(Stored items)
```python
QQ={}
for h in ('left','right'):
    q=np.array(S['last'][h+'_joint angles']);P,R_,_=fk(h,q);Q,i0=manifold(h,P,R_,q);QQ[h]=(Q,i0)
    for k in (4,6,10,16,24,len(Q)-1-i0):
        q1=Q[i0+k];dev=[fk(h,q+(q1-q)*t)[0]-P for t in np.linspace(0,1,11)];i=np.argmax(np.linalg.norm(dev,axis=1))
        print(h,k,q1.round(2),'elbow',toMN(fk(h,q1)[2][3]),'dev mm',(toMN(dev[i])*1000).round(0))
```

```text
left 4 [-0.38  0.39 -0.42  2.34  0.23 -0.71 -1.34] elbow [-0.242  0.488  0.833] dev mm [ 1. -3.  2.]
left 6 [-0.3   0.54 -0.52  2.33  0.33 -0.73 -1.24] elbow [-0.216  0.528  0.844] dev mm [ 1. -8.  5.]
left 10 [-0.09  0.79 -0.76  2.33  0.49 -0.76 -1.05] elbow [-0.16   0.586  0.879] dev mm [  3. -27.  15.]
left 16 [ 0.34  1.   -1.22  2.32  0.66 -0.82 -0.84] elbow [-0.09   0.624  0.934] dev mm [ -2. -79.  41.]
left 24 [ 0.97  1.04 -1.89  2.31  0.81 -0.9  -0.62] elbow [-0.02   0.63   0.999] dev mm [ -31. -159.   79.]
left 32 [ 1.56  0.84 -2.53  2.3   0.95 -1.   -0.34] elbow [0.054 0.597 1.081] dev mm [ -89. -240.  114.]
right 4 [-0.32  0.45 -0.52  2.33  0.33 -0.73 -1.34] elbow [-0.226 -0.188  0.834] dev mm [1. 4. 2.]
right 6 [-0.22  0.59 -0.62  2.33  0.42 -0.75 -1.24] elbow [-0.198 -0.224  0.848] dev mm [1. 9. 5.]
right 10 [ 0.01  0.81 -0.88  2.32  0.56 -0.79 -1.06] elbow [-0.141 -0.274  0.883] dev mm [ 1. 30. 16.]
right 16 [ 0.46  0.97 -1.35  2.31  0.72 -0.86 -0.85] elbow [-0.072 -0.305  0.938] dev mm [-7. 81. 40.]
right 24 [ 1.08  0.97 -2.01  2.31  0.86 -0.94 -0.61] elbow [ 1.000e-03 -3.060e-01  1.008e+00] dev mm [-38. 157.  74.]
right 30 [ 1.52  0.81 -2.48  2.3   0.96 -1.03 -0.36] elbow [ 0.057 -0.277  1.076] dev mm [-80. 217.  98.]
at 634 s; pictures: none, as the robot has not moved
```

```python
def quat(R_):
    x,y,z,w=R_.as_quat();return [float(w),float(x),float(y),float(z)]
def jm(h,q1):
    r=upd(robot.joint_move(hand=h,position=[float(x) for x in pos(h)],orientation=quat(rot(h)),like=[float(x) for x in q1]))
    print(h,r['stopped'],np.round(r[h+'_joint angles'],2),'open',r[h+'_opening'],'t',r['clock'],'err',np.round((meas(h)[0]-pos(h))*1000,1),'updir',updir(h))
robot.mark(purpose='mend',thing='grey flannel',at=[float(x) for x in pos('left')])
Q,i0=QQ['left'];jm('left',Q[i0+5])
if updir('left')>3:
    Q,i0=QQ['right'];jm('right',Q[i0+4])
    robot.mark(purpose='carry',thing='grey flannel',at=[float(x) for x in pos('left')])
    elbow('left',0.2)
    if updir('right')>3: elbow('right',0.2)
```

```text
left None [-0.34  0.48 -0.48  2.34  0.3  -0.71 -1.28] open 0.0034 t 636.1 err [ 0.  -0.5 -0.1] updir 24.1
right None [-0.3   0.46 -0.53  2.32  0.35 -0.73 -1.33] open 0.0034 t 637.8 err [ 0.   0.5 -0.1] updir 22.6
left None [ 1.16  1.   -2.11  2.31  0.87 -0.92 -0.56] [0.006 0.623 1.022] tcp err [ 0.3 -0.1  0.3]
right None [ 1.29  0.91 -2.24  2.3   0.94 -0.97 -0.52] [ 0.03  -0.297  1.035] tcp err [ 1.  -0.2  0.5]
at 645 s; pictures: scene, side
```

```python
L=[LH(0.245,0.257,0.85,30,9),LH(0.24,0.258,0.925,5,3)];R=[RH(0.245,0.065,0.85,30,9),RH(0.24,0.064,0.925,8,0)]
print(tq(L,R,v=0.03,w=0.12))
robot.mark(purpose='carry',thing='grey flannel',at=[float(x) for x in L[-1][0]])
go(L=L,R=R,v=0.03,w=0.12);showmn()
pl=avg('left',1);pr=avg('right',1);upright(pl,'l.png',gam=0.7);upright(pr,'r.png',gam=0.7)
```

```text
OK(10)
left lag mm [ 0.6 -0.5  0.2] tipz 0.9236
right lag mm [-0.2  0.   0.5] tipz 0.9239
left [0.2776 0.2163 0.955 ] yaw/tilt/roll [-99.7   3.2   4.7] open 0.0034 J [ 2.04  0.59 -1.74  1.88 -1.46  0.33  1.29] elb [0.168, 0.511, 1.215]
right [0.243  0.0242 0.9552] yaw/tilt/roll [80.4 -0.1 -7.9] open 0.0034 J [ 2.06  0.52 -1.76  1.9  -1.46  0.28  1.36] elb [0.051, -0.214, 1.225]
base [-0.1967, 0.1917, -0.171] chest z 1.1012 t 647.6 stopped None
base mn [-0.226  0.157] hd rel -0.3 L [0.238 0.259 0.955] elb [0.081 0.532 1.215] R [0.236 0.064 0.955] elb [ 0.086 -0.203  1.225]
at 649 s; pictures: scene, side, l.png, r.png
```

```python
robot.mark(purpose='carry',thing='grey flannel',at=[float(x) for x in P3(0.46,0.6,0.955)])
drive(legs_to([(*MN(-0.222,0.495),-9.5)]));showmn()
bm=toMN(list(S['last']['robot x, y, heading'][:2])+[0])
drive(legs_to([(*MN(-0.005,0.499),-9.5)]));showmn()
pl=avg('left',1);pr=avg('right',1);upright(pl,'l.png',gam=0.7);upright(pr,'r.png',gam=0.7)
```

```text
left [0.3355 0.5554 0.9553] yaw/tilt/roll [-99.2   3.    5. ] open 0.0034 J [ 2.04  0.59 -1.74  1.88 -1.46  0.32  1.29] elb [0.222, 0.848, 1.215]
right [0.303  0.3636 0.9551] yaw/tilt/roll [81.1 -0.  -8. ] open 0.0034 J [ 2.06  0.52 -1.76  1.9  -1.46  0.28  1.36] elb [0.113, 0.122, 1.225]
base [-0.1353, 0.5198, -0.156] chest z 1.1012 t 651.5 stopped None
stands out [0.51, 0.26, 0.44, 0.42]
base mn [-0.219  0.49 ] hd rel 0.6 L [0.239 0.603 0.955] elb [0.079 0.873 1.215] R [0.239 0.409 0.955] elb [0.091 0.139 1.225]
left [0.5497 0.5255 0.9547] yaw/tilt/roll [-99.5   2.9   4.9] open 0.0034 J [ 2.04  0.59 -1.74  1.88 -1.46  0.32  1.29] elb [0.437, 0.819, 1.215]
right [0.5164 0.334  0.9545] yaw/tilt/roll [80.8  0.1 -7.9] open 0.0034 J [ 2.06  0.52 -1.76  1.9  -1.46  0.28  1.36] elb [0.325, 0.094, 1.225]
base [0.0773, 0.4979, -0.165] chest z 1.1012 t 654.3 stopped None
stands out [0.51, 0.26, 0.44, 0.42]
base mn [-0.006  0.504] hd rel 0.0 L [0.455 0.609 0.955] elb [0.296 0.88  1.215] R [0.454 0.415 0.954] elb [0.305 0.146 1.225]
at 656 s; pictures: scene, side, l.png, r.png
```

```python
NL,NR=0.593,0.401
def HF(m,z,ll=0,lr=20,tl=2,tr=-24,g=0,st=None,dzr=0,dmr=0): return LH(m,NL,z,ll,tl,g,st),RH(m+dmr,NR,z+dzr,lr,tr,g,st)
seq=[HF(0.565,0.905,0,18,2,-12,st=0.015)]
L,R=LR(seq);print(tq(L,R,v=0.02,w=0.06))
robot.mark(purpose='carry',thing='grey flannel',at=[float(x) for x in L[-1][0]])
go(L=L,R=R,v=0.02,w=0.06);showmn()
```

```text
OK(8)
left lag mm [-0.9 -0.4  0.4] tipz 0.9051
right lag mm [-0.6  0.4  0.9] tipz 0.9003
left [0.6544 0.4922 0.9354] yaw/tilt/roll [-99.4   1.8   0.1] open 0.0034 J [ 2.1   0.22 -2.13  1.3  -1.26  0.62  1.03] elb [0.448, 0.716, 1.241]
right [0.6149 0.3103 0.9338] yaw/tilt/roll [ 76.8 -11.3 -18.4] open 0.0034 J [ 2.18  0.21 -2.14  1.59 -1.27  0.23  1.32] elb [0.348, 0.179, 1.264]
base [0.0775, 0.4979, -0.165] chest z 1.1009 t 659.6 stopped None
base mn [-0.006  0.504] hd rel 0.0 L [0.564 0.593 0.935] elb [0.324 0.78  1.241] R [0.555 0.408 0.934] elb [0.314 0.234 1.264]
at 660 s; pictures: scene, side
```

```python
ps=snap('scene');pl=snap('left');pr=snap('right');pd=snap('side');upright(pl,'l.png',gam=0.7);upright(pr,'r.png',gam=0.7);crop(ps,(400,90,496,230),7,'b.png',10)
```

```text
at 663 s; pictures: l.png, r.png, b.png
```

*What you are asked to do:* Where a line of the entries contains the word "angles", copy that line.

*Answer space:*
    q=np.array(S['last'][h+'_joint angles']);P,R_,_=fk(h,q);Q,i0=manifold(h,P,R_,q);QQ[h]=(Q,i0)
    print(h,r['stopped'],np.round(r[h+'_joint angles'],2),'open',r[h+'_opening'],'t',r['clock'],'err',np.round((meas(h)[0]-pos(h))*1000,1),'updir',updir(h))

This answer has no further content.